What causes have produced the class that is permanently poor? What has just been said of nations, is true also of individuals.

First, there are natural and organic causes of poverty. Some men are born into the midst of want, ignorance, idleness, filthiness, intemperance, vice, crime; their earliest associations are debasing, their companions bad. They are born into the Iceland of society, into the frigid zone, some of them under the very pole-star of want. Such men are born and bred under the greatest disadvantages. Every star in their horoscope has a malignant aspect, and sheds disastrous influence. I do not remember five men in New England, from that class, becoming distinguished in any manly pursuit,--not five. Almost all of our great men and our rich men came from the comfortable class, none from the miserable. The old poverty is parent of new poverty. It takes at least two generations to outgrow the pernicious influence of such circumstances.

Then much of the permanent poverty comes from the lack of ability, power of body and of mind.
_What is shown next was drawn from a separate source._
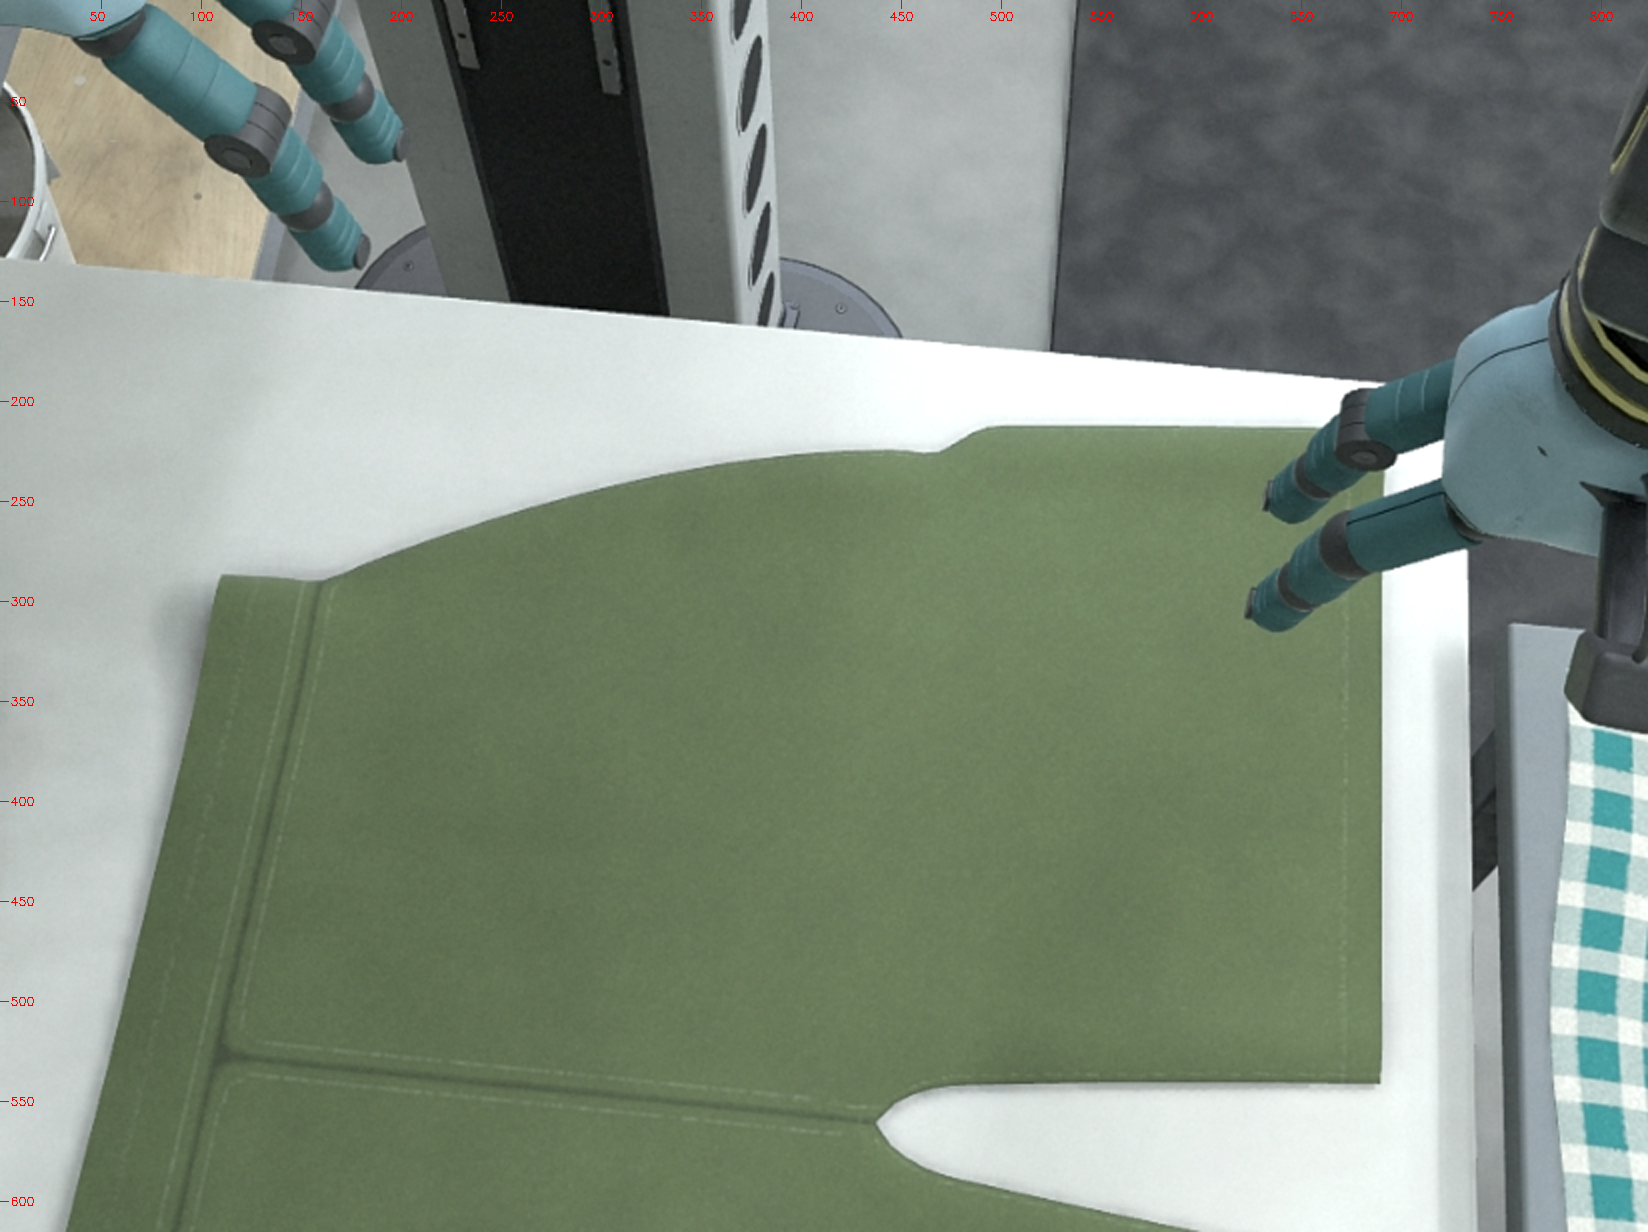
In that Iceland of society men are commonly born with a feeble organization, and bred under every physical disadvantage; the man is physically weak, or else runs to muscle and not brain, and so is mentally weak. His feebleness is the result of the poverty of his fathers, and his own want in childhood. The oak tree grows tall and large in a rich valley, stunted, small, and scrubby on the barren sand.

Again this class of men increase most rapidly in numbers. When the poor man has not half enough to fill his own mouth, and clothe his own back, other backs are added, other mouths opened. He abounds in nothing but naked and hungry children.
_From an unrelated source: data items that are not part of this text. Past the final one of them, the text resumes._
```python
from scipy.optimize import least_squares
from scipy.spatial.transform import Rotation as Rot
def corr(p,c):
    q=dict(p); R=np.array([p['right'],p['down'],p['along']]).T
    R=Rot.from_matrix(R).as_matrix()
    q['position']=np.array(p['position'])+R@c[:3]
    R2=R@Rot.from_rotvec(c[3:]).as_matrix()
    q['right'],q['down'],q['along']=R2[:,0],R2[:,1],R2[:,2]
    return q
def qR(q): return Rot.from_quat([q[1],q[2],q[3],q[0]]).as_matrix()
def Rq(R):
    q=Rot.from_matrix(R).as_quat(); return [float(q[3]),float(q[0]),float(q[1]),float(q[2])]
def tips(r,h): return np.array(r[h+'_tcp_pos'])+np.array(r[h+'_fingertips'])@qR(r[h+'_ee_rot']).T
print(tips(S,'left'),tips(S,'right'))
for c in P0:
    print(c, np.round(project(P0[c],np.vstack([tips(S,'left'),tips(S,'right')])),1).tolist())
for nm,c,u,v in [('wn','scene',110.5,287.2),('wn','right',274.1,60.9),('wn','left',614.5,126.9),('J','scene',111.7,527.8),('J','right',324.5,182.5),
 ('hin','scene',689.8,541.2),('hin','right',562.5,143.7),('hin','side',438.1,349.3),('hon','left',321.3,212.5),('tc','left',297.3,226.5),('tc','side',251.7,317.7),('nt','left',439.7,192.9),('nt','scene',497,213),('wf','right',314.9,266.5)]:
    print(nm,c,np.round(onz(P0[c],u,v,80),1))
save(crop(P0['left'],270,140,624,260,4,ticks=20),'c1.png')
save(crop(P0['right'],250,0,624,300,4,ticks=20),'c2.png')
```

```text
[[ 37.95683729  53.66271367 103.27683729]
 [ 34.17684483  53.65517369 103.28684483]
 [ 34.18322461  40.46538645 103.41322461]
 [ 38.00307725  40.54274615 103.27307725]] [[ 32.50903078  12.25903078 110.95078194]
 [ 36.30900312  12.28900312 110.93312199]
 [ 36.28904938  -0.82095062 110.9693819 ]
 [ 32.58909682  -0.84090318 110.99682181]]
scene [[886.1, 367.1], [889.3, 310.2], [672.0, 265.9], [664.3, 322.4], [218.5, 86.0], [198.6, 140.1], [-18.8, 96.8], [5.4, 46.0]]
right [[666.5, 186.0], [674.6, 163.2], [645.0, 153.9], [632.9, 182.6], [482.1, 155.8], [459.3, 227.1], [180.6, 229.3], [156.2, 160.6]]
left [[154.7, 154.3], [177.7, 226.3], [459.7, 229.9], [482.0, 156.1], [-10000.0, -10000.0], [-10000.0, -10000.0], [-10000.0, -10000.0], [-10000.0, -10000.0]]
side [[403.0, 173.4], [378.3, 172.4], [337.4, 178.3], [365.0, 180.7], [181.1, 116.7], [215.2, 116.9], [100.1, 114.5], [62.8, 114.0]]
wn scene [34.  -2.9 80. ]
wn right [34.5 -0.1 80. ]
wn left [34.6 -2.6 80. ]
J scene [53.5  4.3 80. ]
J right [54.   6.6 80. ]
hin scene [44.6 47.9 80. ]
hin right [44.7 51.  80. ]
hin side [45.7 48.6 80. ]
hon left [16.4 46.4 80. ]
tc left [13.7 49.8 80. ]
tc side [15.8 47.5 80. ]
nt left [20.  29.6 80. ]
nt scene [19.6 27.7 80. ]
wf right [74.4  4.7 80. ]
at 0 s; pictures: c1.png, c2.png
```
Further still, he has not so good a chance as the comfortable to get education and general development. A rude man, with superior abilities, in this century, will often be distanced by the well-trained man who started at birth with inferior powers. But if the rude man begin with inferior abilities, inferior circumstances, encumbered also with a load becoming rapidly more burdensome, you see under what accumulated disadvantages he labors all his life. So to the first natural and organic cause of poverty, his untoward position in society; to the second, his inferior ability; and to the third, the increase of his family, excessively rapid, we must add a fourth cause, his inferior development. An ignorant man, who is also weak in body, and besides that, starts with every disadvantage, his burdens annually increasing, may be expected to continue a poor man. It is only in most extraordinary cases that it turns out otherwise.
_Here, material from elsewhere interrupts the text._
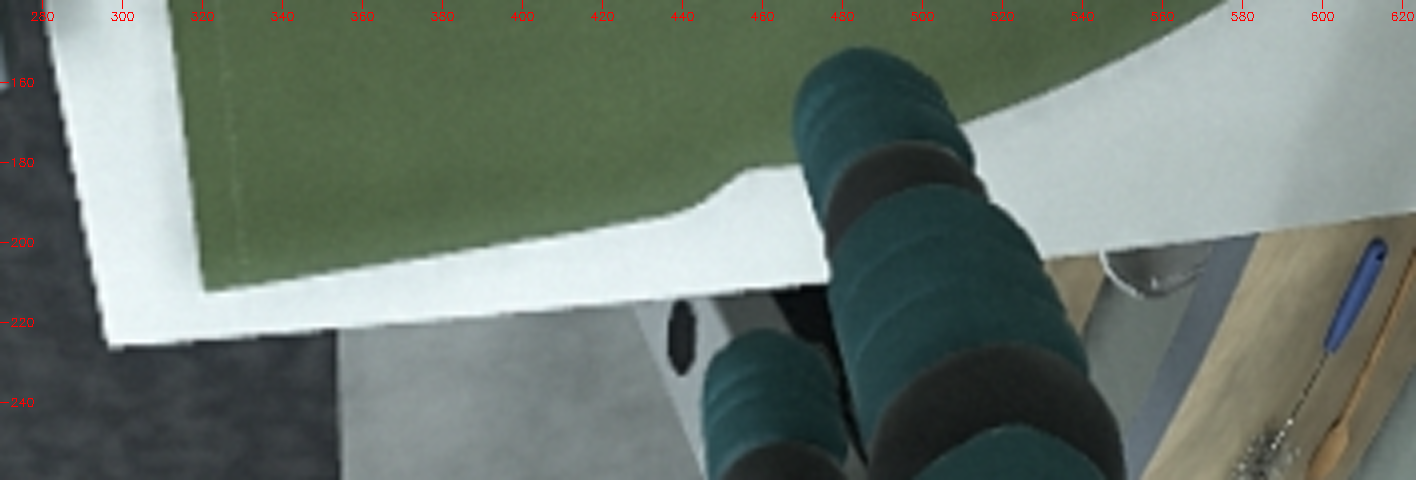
To these causes we must add what comes therefrom as their joint result: idleness, by which the poor waste their time; thriftlessness and improvidence, by which they lose their opportunities and squander their substance. The poor are seldom so economical as the rich; it is so with children, they spoil the furniture, soil and rend their garments, put things to a wasteful use, consume heedlessly and squander, careless of to-morrow. The poor are the children of society.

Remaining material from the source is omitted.